SIC3D: Style Image Conditioned Text-to-3D Gaussian Splatting Generation
2026-04-09 • Computer Vision and Pattern Recognition
Computer Vision and Pattern Recognition
AI summaryⓘ
The authors developed SIC3D, a two-step method to create 3D objects from text and images. First, their model generates a 3D shape from a text description. Then, it applies the style of a reference image onto that 3D shape, improving texture detail and control. They introduced a new technique called Variational Stylized Score Distillation to better capture textures without messing up the shape. Their experiments showed that SIC3D produces more accurate shapes and styles than earlier methods.

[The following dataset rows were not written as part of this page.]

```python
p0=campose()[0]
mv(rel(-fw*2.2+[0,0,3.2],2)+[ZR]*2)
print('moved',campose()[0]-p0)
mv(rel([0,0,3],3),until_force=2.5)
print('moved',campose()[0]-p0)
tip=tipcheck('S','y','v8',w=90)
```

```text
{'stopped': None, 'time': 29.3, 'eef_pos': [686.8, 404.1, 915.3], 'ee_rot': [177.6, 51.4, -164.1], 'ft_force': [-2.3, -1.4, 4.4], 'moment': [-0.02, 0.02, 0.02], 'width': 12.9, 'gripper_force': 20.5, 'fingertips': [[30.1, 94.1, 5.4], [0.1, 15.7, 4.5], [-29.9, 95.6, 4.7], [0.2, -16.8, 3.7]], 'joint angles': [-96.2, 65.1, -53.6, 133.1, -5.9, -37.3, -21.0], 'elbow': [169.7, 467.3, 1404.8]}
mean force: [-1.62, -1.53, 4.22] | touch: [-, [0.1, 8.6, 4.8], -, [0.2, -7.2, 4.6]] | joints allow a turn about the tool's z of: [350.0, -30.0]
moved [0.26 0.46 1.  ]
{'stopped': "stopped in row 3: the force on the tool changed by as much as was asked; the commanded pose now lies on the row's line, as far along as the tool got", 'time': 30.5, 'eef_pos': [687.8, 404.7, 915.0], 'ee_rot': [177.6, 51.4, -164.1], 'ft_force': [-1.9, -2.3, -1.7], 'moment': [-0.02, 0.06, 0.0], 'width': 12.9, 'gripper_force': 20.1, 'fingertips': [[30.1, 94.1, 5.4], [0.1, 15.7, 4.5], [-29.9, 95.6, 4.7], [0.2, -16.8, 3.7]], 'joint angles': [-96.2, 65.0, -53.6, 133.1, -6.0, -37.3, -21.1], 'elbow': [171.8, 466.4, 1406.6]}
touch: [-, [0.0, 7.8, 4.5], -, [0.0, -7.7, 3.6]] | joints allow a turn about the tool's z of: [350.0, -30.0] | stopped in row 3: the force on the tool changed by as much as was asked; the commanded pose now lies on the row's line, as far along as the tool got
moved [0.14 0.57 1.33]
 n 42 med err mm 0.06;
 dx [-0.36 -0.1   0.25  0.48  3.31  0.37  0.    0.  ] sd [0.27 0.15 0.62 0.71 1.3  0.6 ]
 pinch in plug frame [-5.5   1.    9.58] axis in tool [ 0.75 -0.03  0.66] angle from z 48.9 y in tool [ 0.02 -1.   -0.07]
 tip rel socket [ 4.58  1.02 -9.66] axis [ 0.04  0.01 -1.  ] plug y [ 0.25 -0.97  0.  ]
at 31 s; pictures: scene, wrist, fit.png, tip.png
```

text-to-3D generation3D Gaussian Splattingdiffusion modelsstyle transferVariational Stylized Score Distillationtexture synthesisgeometric fidelity3D representationregularizationimage-conditioned generation
Authors
Ming He, Zhixiang Chen, Steve Maddock
Abstract
Recent progress in text-to-3D object generation enables the synthesis of detailed geometry from text input by leveraging 2D diffusion models and differentiable 3D representations. However, the approaches often suffer from limited controllability and texture ambiguity due to the limitation of the text modality. To address this, we present SIC3D, a controllable image-conditioned text-to-3D generation pipeline with 3D Gaussian Splatting (3DGS). There are two stages in SIC3D. The first stage generates the 3D object content from text with a text-to-3DGS generation model. The second stage transfers style from a reference image to the 3DGS. Within this stylization stage, we introduce a novel Variational Stylized Score Distillation (VSSD) loss to effectively capture both global and local texture patterns while mitigating conflicts between geometry and appearance. A scaling regularization is further applied to prevent the emergence of artifacts and preserve the pattern from the style image. Extensive experiments demonstrate that SIC3D enhances geometric fidelity and style adherence, outperforming prior approaches in both qualitative and quantitative evaluations.